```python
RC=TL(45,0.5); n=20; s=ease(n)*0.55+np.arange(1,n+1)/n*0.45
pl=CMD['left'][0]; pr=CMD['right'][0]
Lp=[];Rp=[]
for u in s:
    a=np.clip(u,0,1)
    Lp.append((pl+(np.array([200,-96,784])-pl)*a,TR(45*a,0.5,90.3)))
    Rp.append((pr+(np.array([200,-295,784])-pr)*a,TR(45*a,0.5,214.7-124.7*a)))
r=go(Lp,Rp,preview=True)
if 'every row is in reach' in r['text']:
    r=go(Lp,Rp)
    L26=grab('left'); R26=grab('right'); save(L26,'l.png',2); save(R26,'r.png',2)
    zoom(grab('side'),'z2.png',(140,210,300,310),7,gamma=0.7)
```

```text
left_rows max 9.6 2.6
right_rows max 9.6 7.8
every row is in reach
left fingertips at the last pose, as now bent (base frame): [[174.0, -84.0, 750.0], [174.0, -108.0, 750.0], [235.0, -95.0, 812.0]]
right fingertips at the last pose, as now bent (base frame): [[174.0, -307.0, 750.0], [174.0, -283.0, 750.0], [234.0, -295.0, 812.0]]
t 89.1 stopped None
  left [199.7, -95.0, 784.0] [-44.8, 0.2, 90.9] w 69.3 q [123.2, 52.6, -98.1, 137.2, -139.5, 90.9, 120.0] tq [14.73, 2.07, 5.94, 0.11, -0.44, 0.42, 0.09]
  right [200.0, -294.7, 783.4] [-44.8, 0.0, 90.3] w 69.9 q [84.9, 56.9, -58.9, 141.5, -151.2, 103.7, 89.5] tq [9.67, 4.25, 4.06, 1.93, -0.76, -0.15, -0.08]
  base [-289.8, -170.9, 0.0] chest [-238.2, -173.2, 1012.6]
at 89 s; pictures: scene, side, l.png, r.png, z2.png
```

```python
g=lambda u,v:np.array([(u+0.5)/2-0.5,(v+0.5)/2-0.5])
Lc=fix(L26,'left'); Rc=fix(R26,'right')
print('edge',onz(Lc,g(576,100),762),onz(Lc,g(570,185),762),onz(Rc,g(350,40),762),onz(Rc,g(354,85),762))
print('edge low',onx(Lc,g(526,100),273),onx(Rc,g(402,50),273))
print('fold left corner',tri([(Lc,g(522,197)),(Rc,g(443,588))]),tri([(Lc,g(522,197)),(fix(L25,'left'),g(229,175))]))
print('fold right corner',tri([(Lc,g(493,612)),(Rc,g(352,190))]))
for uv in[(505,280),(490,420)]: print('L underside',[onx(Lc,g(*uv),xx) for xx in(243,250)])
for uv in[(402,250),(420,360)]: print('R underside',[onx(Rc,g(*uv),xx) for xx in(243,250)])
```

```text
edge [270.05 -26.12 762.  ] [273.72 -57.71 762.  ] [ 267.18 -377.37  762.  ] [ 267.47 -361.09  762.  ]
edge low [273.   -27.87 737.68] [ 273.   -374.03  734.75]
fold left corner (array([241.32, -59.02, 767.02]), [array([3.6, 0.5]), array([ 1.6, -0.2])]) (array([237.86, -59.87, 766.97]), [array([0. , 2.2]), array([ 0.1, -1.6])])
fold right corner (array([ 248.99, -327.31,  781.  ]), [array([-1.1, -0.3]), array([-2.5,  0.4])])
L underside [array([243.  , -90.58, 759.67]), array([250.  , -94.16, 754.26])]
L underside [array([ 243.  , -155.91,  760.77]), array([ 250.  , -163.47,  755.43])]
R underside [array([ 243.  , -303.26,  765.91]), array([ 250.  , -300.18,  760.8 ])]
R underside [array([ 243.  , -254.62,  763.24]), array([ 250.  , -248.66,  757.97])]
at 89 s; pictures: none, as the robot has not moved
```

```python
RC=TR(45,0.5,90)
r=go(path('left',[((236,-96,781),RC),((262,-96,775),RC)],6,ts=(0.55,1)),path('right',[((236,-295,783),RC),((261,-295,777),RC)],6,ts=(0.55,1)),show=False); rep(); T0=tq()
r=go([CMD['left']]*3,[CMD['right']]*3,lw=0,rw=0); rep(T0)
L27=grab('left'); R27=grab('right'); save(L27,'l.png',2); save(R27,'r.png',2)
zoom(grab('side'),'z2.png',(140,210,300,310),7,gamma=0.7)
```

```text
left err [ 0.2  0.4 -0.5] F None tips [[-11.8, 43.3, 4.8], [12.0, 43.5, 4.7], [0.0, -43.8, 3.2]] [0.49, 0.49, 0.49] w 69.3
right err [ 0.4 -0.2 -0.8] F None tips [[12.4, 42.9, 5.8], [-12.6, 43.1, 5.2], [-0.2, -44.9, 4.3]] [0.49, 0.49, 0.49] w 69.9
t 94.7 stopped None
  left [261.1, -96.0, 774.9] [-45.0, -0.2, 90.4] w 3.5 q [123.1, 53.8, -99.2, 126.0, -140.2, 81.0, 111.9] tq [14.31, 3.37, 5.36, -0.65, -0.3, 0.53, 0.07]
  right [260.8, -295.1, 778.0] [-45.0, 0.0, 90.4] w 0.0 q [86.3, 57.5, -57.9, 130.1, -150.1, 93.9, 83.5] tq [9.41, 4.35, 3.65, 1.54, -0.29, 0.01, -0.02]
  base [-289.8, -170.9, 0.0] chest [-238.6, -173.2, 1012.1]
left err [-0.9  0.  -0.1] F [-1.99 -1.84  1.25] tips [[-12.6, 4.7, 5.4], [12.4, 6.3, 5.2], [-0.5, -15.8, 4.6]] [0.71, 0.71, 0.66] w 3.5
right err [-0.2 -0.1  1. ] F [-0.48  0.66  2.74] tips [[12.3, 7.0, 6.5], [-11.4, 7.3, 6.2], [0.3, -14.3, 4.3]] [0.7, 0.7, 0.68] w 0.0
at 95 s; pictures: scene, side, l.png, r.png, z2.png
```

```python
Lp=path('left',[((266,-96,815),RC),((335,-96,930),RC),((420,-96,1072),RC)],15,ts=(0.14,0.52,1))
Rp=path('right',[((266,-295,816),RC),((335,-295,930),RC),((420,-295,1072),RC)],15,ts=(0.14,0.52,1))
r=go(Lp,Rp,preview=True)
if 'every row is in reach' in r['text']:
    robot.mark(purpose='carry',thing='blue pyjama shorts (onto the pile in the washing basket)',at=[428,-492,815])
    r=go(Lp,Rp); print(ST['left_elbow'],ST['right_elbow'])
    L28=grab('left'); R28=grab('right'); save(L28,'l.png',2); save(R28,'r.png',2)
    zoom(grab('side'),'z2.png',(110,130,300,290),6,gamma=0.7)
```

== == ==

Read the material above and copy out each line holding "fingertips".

left fingertips at the last pose, as now bent (base frame): [[174.0, -84.0, 750.0], [174.0, -108.0, 750.0], [235.0, -95.0, 812.0]]
right fingertips at the last pose, as now bent (base frame): [[174.0, -307.0, 750.0], [174.0, -283.0, 750.0], [234.0, -295.0, 812.0]]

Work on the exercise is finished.